As modificações no clima do planeta são uma constante desde que ele nasceu há bilhões de anos como uma massa disforme e candente no espaço, passando por várias fases - um resfriamento gradual devido aos bilhões de anos de chuvas, depois  com o surgimento dos seres primitivos que ajudaram à constituir a atmosfera terrestre até os dias atuais.

Ocorre que o homem, segundo estudos científicos, modificou radicalmente, com sua atividade, o clima do planeta, contudo, não foi, ao que consta, uma alteração para melhor, mas, sim, uma alteração que coloca em risco a vida humana na Terra. Por isso, as civilizações tentam tomar medidas corretivas, e, desse modo, dentre elas, o Brasil planeja um plano de atuação para reequilibrar o planeta, dando um passo humilde com a criação da Política Nacional sobre Mudança do Clima.

Essa política, no âmbito principiológico do Direito Ambiental, observará os princípios da precaução, da prevenção, da participação cidadã, do desenvolvimento sustentável e o das responsabilidades comuns.

Ademais, diz a Lei que “todos têm o dever de atuar, em benefício das presentes e futuras gerações, para a redução dos impactos decorrentes das interferências antrópicas sobre o sistema climático”. Nesse sentido, serão tomadas medidas para prever, evitar, minimizar e identificar as causas da mudança climática com base no conhecimento científico.

Por isso, essas ações levarão em conta a cooperação internacional, bem como o contexto socioeconômico nacional, tudo com base no desenvolvimento sustentável; sendo, portanto, necessária a redução das emissões antrópicas de gases de efeito estufa em relação às suas diferentes fontes, além da preservação, conservação e recuperação dos recursos ambientais.

Para tanto, serão utilizados, de acordo com a Lei, os seguintes instrumentos: o Fundo Nacional sobre Mudança do Clima; a Comunicação Nacional do Brasil à Convenção-Quadro das Nações Unidas sobre Mudança do Clima; as resoluções da Comissão Interministerial de Mudança Global do Clima; as medidas fiscais e tributárias destinadas a estimular a redução das emissões e remoção de gases de efeito estufa; o desenvolvimento de linhas de pesquisa por agências de fomento; os registros, inventários, estimativas, avaliações e quaisquer outros estudos de emissões de gases de efeito estufa e de suas fontes, elaborados com base em informações e dados fornecidos por entidades públicas e privadas; as medidas de divulgação, educação e conscientização; o monitoramento climático nacional; o estabelecimento de padrões ambientais e de metas etc.

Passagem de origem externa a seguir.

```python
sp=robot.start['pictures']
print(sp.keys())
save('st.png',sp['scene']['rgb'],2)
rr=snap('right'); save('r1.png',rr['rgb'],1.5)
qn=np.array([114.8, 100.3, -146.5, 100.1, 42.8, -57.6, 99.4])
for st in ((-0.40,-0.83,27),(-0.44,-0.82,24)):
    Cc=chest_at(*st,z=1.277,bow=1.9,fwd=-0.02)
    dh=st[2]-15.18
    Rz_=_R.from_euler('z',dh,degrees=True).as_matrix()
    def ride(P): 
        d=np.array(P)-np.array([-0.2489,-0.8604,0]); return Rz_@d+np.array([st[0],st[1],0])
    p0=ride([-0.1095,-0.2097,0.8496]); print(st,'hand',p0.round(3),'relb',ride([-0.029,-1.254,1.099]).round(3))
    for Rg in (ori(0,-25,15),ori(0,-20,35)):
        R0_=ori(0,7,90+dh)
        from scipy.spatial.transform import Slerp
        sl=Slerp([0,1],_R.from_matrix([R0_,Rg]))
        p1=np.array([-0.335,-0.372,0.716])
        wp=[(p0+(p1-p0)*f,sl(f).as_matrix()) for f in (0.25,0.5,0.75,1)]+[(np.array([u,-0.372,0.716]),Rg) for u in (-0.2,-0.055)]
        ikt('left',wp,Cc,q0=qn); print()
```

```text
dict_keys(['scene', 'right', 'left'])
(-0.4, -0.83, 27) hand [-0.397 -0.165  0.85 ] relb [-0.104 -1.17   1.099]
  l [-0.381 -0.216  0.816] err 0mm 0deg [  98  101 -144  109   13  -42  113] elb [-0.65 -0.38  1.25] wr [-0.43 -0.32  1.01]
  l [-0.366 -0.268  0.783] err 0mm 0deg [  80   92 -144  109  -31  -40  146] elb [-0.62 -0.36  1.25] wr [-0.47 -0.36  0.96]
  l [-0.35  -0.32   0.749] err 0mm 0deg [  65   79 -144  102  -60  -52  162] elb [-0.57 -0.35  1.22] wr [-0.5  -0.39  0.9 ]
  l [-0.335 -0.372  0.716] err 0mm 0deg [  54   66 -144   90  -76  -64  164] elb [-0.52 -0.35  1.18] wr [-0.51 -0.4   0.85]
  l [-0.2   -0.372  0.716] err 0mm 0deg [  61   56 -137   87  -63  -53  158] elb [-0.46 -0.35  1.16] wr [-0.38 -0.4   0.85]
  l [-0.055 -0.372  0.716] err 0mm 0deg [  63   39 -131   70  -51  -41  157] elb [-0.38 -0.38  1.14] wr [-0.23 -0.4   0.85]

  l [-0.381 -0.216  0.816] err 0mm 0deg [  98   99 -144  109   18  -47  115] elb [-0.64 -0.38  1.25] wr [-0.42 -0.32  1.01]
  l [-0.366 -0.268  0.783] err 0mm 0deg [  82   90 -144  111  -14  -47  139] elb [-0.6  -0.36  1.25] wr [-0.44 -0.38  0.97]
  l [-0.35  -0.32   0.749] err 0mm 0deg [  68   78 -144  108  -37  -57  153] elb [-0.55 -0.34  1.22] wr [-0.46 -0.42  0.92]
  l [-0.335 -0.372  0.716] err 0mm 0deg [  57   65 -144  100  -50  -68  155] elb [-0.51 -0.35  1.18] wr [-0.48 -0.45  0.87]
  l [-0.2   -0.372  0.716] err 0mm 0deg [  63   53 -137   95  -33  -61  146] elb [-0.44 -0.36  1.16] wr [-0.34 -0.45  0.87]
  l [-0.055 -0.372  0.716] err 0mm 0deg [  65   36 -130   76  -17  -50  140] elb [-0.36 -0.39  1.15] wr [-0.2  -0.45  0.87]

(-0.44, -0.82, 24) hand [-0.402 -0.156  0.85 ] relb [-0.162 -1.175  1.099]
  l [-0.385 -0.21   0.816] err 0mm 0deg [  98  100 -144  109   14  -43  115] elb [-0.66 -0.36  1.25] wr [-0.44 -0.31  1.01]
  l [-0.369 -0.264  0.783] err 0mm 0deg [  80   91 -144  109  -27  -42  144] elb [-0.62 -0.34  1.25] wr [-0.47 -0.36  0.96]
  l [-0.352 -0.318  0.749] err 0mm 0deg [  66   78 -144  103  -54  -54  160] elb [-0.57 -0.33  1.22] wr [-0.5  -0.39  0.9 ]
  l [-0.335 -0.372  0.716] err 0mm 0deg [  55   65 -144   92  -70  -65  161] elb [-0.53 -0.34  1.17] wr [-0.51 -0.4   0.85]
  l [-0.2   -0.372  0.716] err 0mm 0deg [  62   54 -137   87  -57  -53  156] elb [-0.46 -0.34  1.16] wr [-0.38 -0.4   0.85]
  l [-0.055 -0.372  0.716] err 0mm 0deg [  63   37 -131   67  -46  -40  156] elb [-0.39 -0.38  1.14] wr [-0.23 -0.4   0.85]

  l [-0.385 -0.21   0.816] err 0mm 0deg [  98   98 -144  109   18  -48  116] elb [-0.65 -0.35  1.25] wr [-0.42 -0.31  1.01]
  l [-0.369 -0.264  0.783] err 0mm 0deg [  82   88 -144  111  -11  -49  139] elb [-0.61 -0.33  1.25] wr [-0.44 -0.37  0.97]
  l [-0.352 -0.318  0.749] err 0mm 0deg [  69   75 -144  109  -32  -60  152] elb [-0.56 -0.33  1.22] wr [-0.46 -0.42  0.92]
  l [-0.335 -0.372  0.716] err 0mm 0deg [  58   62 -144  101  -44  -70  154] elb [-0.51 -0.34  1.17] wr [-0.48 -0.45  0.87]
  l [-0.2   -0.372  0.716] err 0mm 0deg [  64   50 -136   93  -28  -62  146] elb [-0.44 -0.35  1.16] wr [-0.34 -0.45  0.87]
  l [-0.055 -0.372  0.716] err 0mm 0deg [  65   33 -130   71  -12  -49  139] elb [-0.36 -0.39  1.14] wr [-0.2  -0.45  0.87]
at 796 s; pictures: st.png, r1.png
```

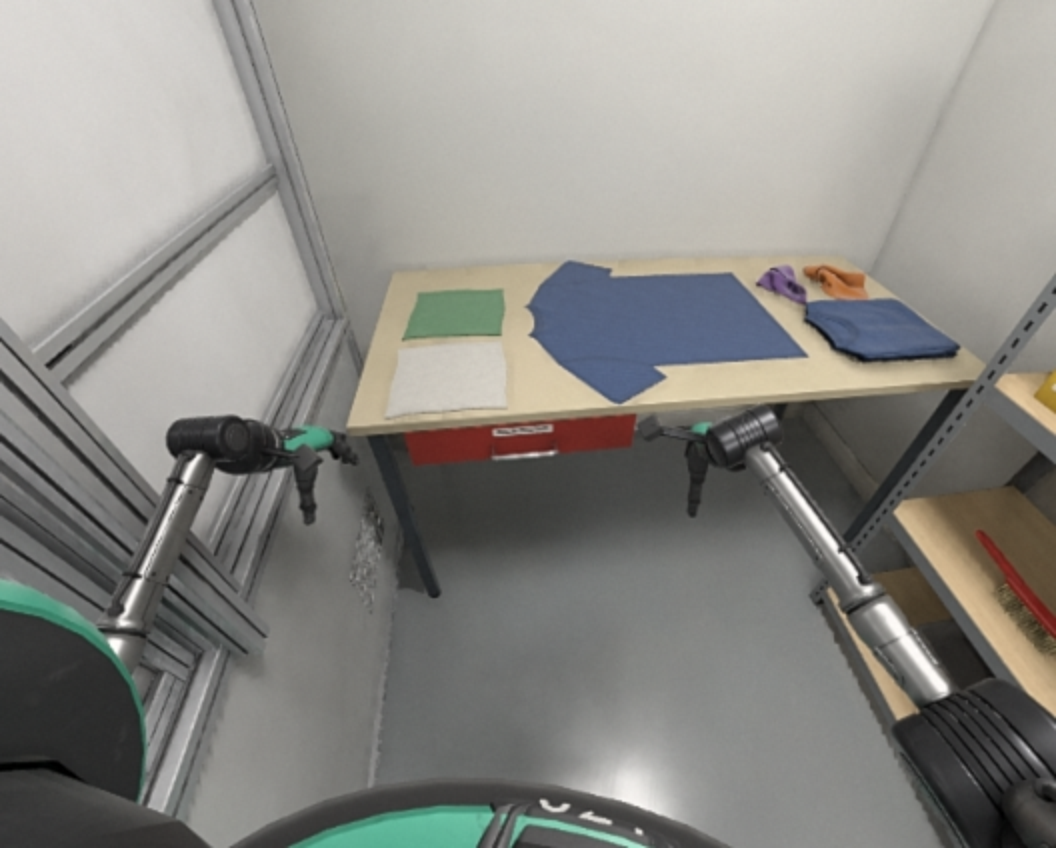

Dessarte, serão criados o Comitê Interministerial sobre Mudança do Clima; a Comissão Interministerial de Mudança Global do Clima; o Fórum Brasileiro de Mudança do Clima; a Rede Brasileira de Pesquisas sobre Mudanças Climáticas Globais - Rede Clima; a Comissão de Coordenação das Atividades de Meteorologia, Climatologia e Hidrologia.

Diz, também, o artigo 9º que o “Mercado Brasileiro de Redução de Emissões - MBRE será operacionalizado em bolsas de mercadorias e futuros, bolsas de valores e entidades de balcão organizado, autorizadas pela Comissão de Valores Mobiliários - CVM, onde se dará a negociação de títulos mobiliários representativos de emissões de gases de efeito estufa evitadas certificadas. “

Nesse diapasão, o Brasil adotará, como compromisso nacional voluntário, a meta de reduzir entre 36,1% e 38,9% das emissões projetadas até 2020. Essas ações para redução de emissão de gases do efeito estufa serão detalhadas por decreto.

Com isso, o país passa a ser um dos primeiros a assumir compromisso sério para não destruir o planeta, intendendo-o, como um grande sistema complexíssimo, onde somos simples inquilinos que podemos ser despejados a qualquer momento.